In 22 minutes, the Moorhead Coyotes 5th and 6th grade football team will take on the Raiders. We were excited for our 6th grader to join the team, not just because we love football but because we want him to learn how to relate to other people, both his age and with his coaches. And we wanted the opportunity to meet some parents as well, making some connections and building some relationships.
Since mid-August when practice started, we have met 9 of the parents. We know them by name, and some of them know our names as well.
But today, as the team prepares to play on a rainy evening, most parents still are hunkered down in their cars before trudging out to the field to endure 90 minutes of cold and wet in the name of football.
This summer, we spent time studying the message of God’s mission, or the gospel of Jesus Christ. We spent some time talking about being citizens of the kingdom and ambassadors to those outside the kingdom. We talked about methods we use in functioning as ambassadors as a community in our community.
Six aspects of this kind of ambassadorial, relational work entails initiating relationships, learning information, discerning interpretation of life, identifying with their experiences, introducing them to people in our community, and hopefully through that making the introduction to Jesus as Lord and Savior.
From there, we exert influence on one another as we grow in Christlikeness together, joining him as he seeks and saves his people in our community.
This post focuses on initiating relationships, which may just be the most difficult aspect of relational evangelism and outreach. Kids may be able to run across the street and say, “Hi, I’m Alex. Do you want to play?” As adults, we find this much more difficult. But, I hope to encourage us in this direction with some basic practices we can employ on Sunday mornings, in the dorm, at the office, and in the neighborhood.
How did Paul Initiate Relationships?
But first, what guidance do we have from Scripture that informs the what, the why, and the how of initiating relationships?
We look to Paul as we have 28 chapters of insights into how the gospel moved forward in the book of Acts, not just through Paul but through the church. And, we have his epistles which give us even more to see when it comes to the relationships he forged. He was the perfect person to take the gospel into cities filled with both Jews and Gentiles. As a highly educated Jew and a Roman citizen, God used him to bring the gospel deeper and deeper into that society.
Fast forwarding to Acts 16, Paul and Timothy were going here and there, being stopped by the Spirit and redirected. They were eventually sent into Macedonia, where they arrived in Philippi. They were being intentional in looking for people to meet, and went outside the gate to the riverside thinking that was a place of prayer. They saw some women, and initiated conversation.
They met someone, learning her name and occupation (Acts 16:1). Her heart was opened by God to pay attention to the gospel and she believed. Persecution quickly followed, and they were jailed. But they took this as an opportunity and prayed and sang as the fellow prisoners listened.

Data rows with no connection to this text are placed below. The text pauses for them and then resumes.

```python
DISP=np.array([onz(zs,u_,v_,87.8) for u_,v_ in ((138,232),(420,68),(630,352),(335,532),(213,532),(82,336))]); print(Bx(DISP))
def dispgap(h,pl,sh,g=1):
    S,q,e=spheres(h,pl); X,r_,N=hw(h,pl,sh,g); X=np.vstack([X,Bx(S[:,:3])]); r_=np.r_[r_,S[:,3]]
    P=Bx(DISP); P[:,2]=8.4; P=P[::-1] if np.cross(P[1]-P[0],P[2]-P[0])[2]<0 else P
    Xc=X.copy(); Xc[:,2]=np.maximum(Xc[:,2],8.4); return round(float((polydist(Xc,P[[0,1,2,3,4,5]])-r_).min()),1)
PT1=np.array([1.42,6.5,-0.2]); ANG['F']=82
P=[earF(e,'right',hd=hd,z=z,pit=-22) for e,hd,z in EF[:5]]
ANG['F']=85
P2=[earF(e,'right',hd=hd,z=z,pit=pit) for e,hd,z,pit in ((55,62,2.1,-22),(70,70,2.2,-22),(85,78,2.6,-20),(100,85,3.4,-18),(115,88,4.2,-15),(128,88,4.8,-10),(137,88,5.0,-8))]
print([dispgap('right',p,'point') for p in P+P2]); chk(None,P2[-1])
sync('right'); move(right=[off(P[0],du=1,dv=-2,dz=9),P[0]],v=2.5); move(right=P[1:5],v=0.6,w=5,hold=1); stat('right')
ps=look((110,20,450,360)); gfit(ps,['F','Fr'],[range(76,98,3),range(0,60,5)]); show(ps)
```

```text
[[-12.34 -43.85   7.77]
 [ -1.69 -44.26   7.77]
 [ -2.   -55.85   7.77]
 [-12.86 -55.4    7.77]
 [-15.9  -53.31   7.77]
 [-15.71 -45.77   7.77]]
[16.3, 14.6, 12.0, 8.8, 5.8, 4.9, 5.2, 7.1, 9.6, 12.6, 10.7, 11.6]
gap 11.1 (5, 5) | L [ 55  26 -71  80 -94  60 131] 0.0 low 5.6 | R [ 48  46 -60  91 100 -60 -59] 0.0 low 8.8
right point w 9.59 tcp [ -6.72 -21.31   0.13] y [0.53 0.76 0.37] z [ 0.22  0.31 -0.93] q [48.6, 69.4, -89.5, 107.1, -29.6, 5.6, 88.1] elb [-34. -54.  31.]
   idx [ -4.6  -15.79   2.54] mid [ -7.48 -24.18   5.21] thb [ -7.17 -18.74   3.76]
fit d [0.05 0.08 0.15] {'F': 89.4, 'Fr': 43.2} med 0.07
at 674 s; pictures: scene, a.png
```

They trusted God, and after some crazy stuff shared the gospel with the jailer who also believed.
He thanks God for the relationships and partnership in the gospel he built, right from that first interaction (Philippians 1:3-5). He built such deep relationships with this church that he says things like, “...I hold you in my heart, for you are all partakers with me of grace...” and, “...how I yearn for you with all the affection of Christ Jesus.” Out of love, Paul initiated a relationship with a woman by a river. And they took the opportunity they found in being jailed and shared the gospel with the jailer, and these were the seeds of a church plant in a leading city of the area (Acts 16:12). And, it resulted in a wonderful letter that helps us to better understand the gospel and its effects upon our lives.

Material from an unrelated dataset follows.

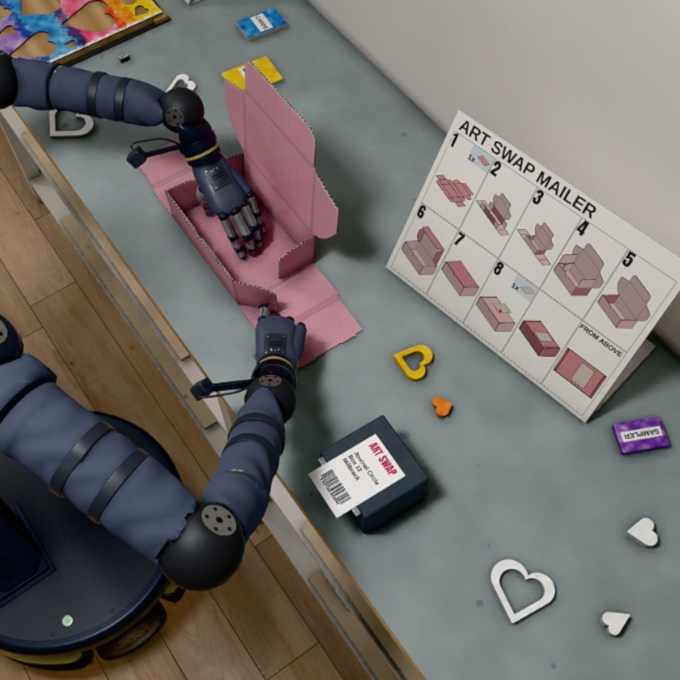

God had pointed them in the direction of Philippi, and when they were there they went and met some people. Now, obviously there are many miraculous things that happened in Paul’s missionary journeys, but this seems pretty normal from our perspective. Going and meeting Lydia is pretty innocuous, and they didn’t know what would flow from that. They trusted God, they initiated a relationship, and amazing things happened.
Why is this so hard for us?
Alex joined a football team and was able to make friends immediately. Kids can run across the street to the new kids that just moved in and strike up a friendship with ease. Why can’t adults? Why is this so difficult?

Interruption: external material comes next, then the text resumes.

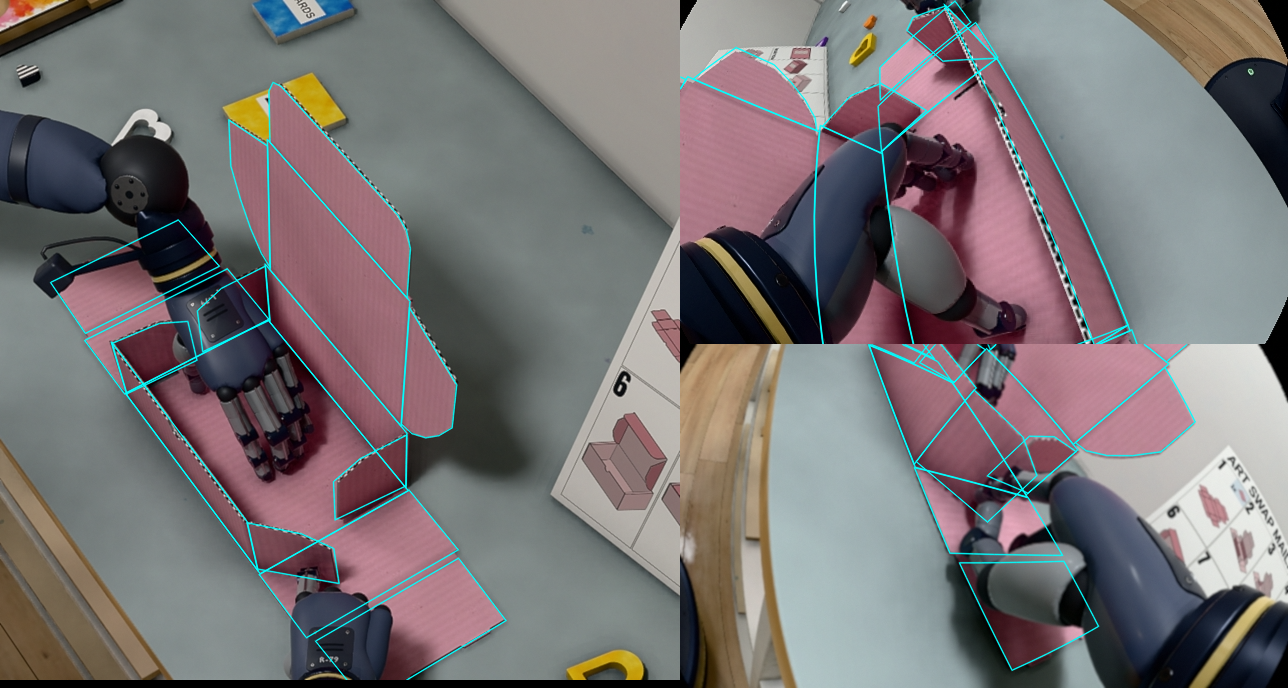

In an individualistic society as ours, where meaning is found within and forging identity is a daily struggle, actual friendships are seen with suspicion. What is this person trying to get from me? Can they truly just want to know me to know me?
When we have identities to forge, each person becomes someone who can either contribute to this identity flourishing or detract. It’s much easier to friend someone on Facebook where I can manage even the most minute details of how others see me. Kids aren’t as worried with identity, and running across the street becomes the most obvious thing in the world to do.
We need to be grounded in who we are in Christ, where we don’t relate to other people based on what they can do for us. We know them because we want to, because Jesus knew us yet loved us (Romans 5:8). We aren’t forging our own identity or finding our own meaning, so we can go to others with no false motives other than to know them and to help them know Jesus.
In this, the very act of initiating is one of faith where we believe the truth about our justification, our reconciliation, our regeneration, our redemption, our adoption into God’s family.
We aren’t there to take from the person, but to give the best thing we could ever give.
I gain nothing from knowing the parents of the Moorhead Coyotes team, other than a friend and Lord willing a brother or sister in Christ. At worst, I get an enemy as the gospel is known to offend (see Paul’s cycle of gospel proclamation and persecution in Acts). But, either way, if we get to the gospel, Jesus is proclaimed as Lord and that right there gives him glory and honor.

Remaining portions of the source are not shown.